Страница 11 из 15
Также начали изыскания для строительства железной дороги на север вдоль Каспия. От Махачкалы через Кизляр в сторону Астрахани и далее на Царицын[6] по правому берегу Волги. И дальше…
Шаху же, пока он думал и ломался, сделали дополнительное предложение — направлять в Союз своих людей на обучение. Это, кстати, тоже у Реза Пехлеви не вызвало восторга, так как он прекрасно понимал, какое сильное влияние обучение станет оказывать на его людей. То есть, с одной стороны да, ему остро требовались специалисты буквально во всех областях. А с другой стороны, он опасался того, что они будут скорее советскими специалистами с лицом иранца, чем его.
Впрочем, представители Союза не настаивали и не давили, чтобы не спугнуть и без того «робкого» клиента.
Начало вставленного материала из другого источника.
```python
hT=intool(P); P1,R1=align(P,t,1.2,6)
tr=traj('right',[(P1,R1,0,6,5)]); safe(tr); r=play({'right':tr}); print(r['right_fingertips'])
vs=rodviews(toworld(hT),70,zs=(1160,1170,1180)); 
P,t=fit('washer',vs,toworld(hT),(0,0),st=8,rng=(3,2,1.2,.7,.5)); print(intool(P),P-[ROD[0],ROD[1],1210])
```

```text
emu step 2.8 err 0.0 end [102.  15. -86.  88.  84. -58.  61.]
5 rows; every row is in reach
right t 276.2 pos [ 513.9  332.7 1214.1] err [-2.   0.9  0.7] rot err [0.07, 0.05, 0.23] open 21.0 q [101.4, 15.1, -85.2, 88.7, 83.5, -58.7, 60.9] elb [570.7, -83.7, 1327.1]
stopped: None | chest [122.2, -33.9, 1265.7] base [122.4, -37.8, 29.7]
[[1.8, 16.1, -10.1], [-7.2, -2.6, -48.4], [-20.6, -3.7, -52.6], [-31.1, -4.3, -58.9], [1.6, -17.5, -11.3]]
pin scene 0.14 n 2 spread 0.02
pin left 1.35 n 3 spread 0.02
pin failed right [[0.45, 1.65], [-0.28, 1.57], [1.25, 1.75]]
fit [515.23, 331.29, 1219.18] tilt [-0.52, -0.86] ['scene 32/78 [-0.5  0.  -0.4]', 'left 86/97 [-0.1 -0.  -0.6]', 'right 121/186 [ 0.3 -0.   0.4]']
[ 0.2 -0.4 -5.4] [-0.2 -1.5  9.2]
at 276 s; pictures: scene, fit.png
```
Тем более, что, положа руку на сердце, принять большого количества учащихся по интернациональной программе пока вряд ли было реально. Во всяком случае в нормальном объеме.
Образование Союза пока только разворачивалось под растущие нужды экономики. И с 1 января 1929 года должна была вступить в силу очередная реформа. Которой требовалось время, чтобы ее успели претворить в жизнь.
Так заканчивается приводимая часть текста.